E aqui fica uma pergunta: Será que as crianças hoje estão tendo experiências tão diversificadas que irão deixar essa cartola de mágico chamada ideação cheia de memórias que poderão ser puxadas para fora a qualquer momento para que a mágica aconteça?
Bom, falei aqui de uma maneira bem reduzida sobre a primeira etapa da práxis. Vamos para a segunda?
Planejamento: significa preparar o movimento e colocar etapas em conjunto para atingir uma meta. Assim como a ideação, o planejamento conta com o cerebelo e também com outra área do cérebro chamada pré motora para que esse planejamento seja adequado e para que eu possa ajustá-lo caso necessário.
Então, o cerebelo vai comparar o que você está fazendo com aquilo que você planejou fazer, ou seja, ele vai pegar as informações proprioceptivas que ele está recebendo para corrigir pequenos erros e fazer melhor da próxima vez e assim acontece o aprendizado motor. E aí então, depois desse aprendizado você pode usar o mesmo movimento em outro contexto fazendo os ajustes necessários. E para isso acontecer de forma efetiva precisamos ter muito repertório e para ter repertório precisamos adicionar muitas características diferentes a nossa memória e quanto mais complexas essas memórias mais Respostas Adaptativas vou dar.
Ah, e tem mais uma coisinha, tem uma outra estrutura no nosso cérebro super importante para o planejamento: os gânglios da base! Eles têm uma conexão com o córtex pré motor que ajuda na iniciação e no controle do movimento selecionando apenas a musculatura adequada para aquele determinado movimento, ou seja, o movimento vai sendo refinado.
E a gente só consegue fazer isso como? Através das experiências sensoriais!
Vamos agora para a última etapa da práxis: A execução!
Se a criança tem ideação e tem planejamento espera-se que ela também consiga fazer os movimentos necessários para a ação, mas podem haver alguns fatores que interferem na execução dos movimentos, ou seja, a capacidade de coordenar os músculos de uma forma sinérgica.
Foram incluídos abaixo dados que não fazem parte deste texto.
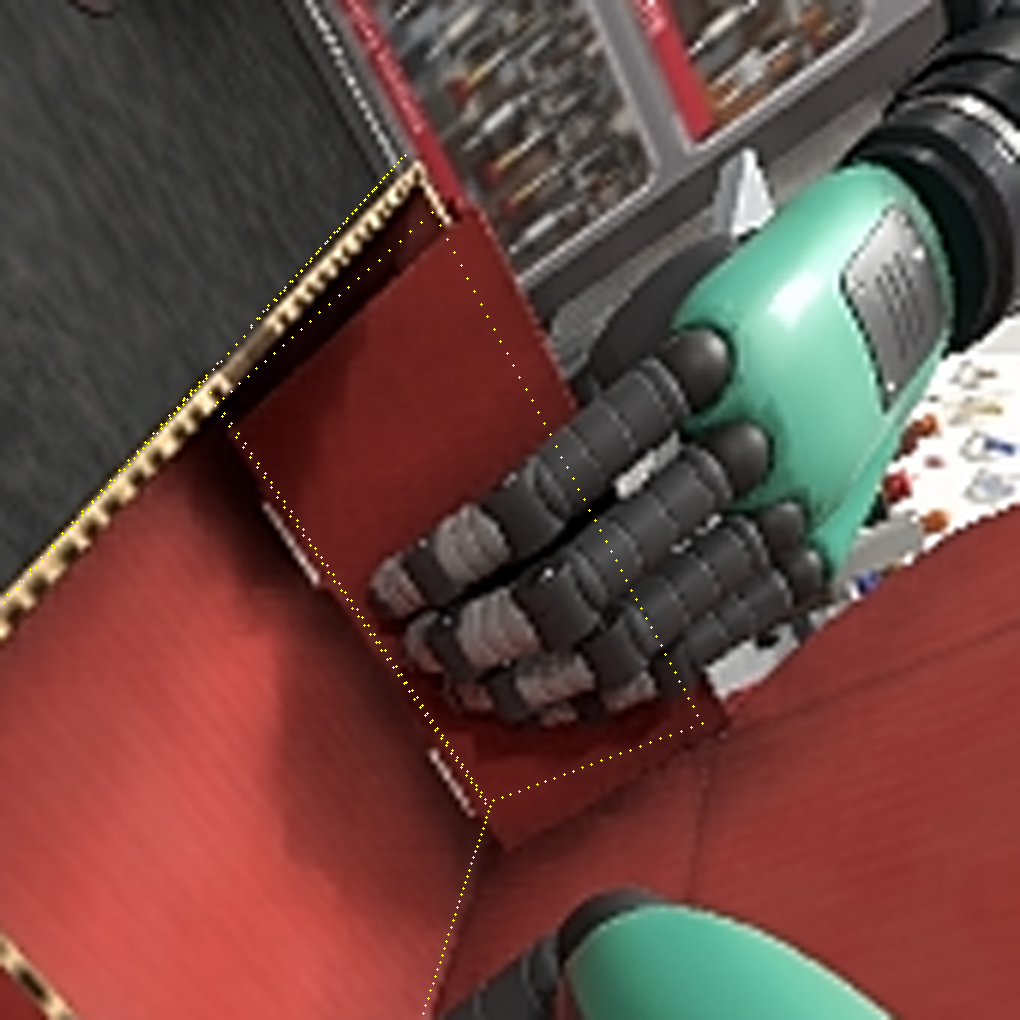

Um dos principais fatores que podem interferir na execução harmoniosa de uma ação é o pobre controle postural e essa dificuldade pode ser confundida com dificuldades no planejamento, por isso a importância de uma boa avaliação de um terapeuta ocupacional para determinar as causas e poder intervir da forma correta.
O controle postural está intimamente ligado aos sistemas vestibular e proprioceptivo e que estão, por sua vez, ligados às experiências que vivenciamos desde quando somos concebidos.
Por isso a variedade e a qualidade das experiências e das respostas adaptativas são essenciais para a Práxis! E de novo, qual a melhor maneira de promover a Práxis? Através do Brincar é claro!
Ahh, e você sabia que déficits na práxis podem ser observados a partir dos 5 meses de vida e que o profissional de referência para avaliar essas questões é o Terapeuta Ocupacional?!